I think it is a worthy goal to try and be a church that takes the plain meaning of scripture seriously no matter how it stretches us. This is true about spiritual gifts, it is true about ministry to the poor, its true about welcoming the lost into our lives, its true about being peacemakers, about Christian unity and about sacrifice and obedience as well. The scriptures say things in all these areas which make us unconfortable, and stretch us and compell us to make choices about following Christ that are real and hard. It is common for Christians to become unbalanced, to put to much emphasis on one thing over and against another. What a glorious thing it would be to actually become mature as a church. Is anyone out there draw to such a thought? May Jesus, the gift giver, lover of the poor, and seeker of the lost be our center. And yes, one more thing - Please, Jesus, pour out your Holy Spirit!
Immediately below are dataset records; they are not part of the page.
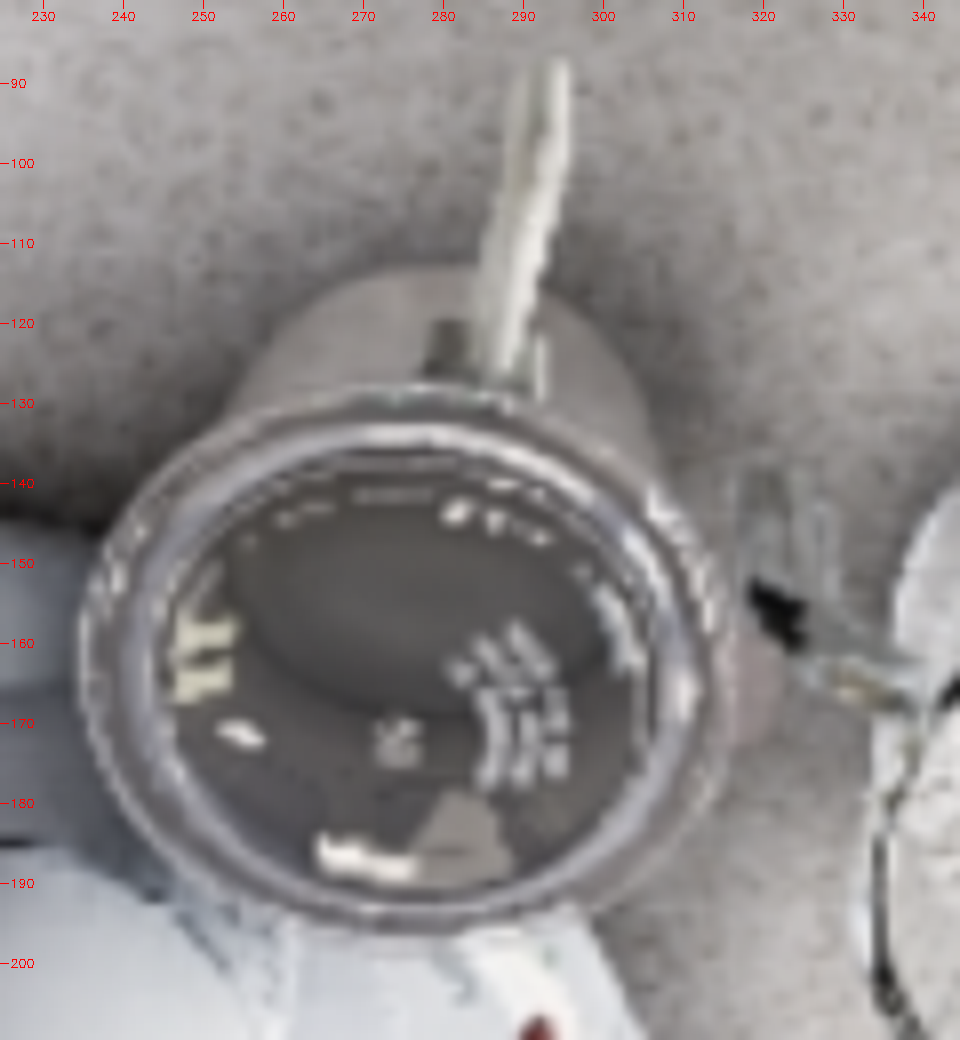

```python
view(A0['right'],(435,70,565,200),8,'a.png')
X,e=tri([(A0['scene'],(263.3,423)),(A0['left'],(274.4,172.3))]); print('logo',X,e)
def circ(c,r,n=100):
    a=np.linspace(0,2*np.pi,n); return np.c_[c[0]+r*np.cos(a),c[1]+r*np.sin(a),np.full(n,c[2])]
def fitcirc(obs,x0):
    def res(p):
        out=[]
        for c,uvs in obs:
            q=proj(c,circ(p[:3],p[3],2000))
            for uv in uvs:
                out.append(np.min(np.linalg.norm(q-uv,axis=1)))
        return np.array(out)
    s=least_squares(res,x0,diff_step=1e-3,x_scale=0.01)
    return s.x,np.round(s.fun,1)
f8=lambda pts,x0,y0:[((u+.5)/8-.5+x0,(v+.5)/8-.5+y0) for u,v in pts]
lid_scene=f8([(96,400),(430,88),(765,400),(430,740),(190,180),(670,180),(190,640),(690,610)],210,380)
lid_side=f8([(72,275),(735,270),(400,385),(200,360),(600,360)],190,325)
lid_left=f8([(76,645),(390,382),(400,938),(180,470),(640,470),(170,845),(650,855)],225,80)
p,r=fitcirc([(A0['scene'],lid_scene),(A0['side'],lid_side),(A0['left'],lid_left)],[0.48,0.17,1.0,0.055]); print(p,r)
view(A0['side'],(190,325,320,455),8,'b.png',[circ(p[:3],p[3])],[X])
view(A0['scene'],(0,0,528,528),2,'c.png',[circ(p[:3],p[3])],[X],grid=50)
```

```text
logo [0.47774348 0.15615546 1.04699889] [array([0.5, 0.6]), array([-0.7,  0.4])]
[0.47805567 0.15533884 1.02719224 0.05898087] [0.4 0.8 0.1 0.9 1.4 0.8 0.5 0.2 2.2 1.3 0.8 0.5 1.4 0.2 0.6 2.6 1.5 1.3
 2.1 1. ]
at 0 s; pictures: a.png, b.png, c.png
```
February 4th, 2008 at 4:35 pm
I have been receiving the same prophetic word over me now from various people, some know me and some don’t, and with each one there’s a greater sense of urgency in the message from the Holy Spirit and a stronger passion rising within me that has spilled over into my prayer life as I try to understand this message. I seek after my Father for direction returning his urgency with my own…it has been like wild fire that has taken root and is building more and more, the breath of my prayers and the Holy Spirit stoking the flames higher.
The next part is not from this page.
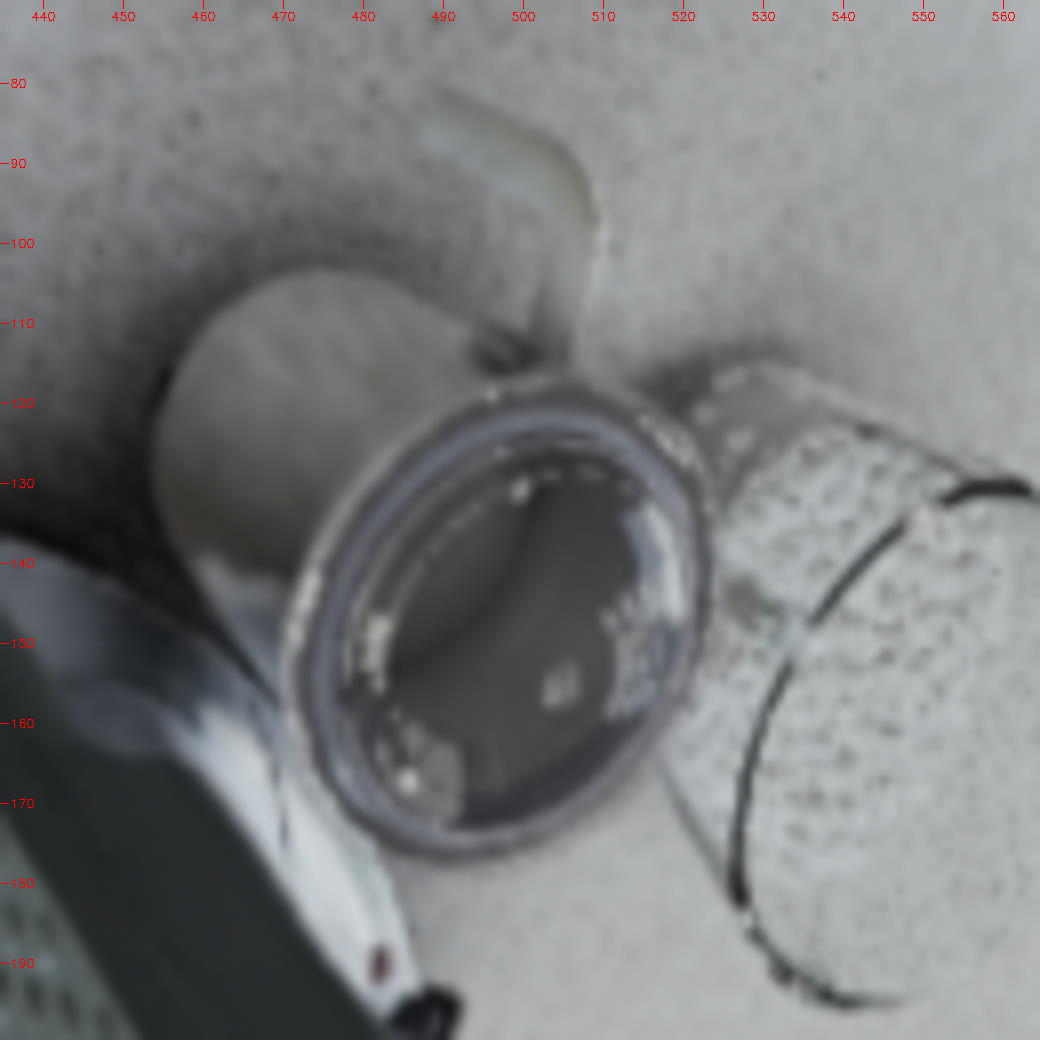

During this I have intentionally delved into the Gospels as personal study and just as you said on Sunday in your sermon Scott, “Faith comes by hearing.” The more I hear the word the greater my faith and now I’ve discovered that this personal study is turning into a book i’m writing. And for what purpose? I WANT TO BRING JESUS INTO THE ROOM. I can think of no greater way to explain my vision statement for this book nor any greater reason to do anything with my gifts.
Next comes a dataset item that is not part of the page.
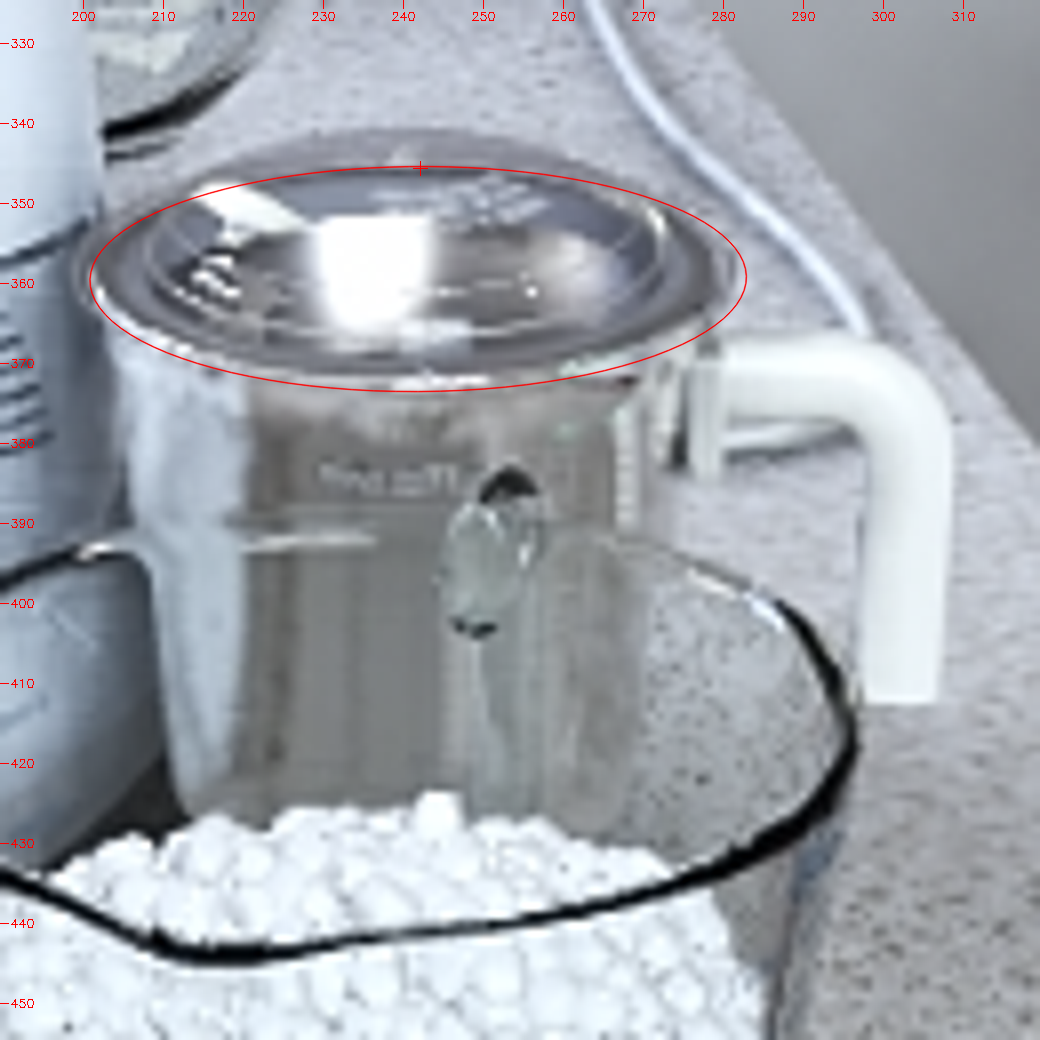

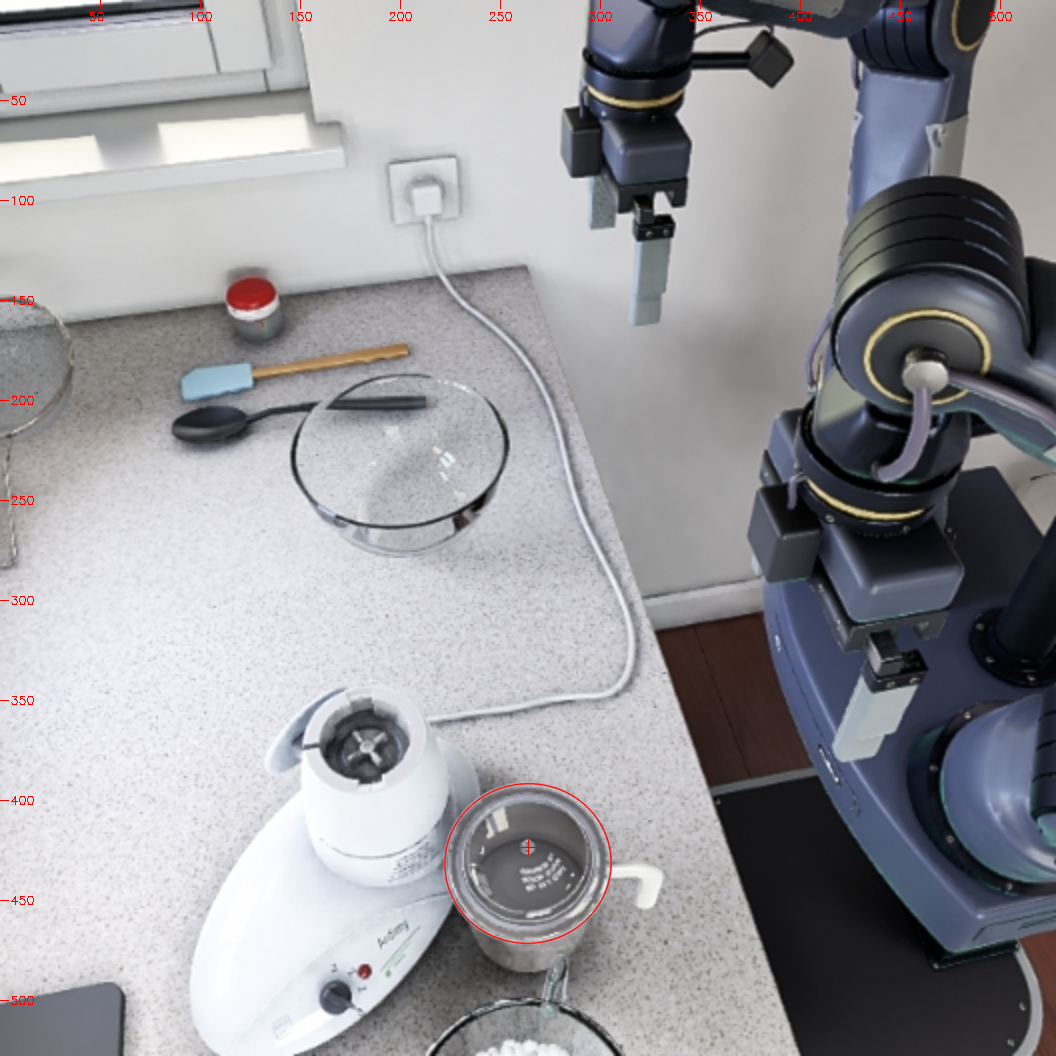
The writing process is mysterious and reveals Christ like no other way. Suddenly there comes a particular word i’ve never used in my life or a connection among Scripture passages that pours out onto the page…but only if i’m his humble and believing vessel.
February 6th, 2008 at 11:49 pm
At the risk of sounding…well, whatever…I’ve found myself in a conundrum about “gifts”. I “eagerly desire” them, but here’s where my difficulty lies. As someone whose modus operandi brings her into the public eye a lot (artistic pursuits…there’s really no other way but out[ward]), I shudder to think that I would become labeled as a healer or a prophet, etc. I’m very well aware of the “first shall be last” dynamic and I want to get in line with God’s ways. When you’ve spent your whole conscious life pursuing things like performance and publishing, that is not an easy paradigm to wrap your mind around. I accept it 100%; it’s just a question of how to walk it out.
Along with my sisters, I’ve received words of prophecy (in particular one theme, of God “setting my hands on fire”) that have to do with healing, art and prophecy, and I think this time last year or even 6 months ago I was WAY more willing to step out and go for it, no matter what the interpersonal consequences. But something has made me shrink back and reassess. I appreciate that you’re preaching on this at this time because the questions in my heart and mind are so huge. I need more.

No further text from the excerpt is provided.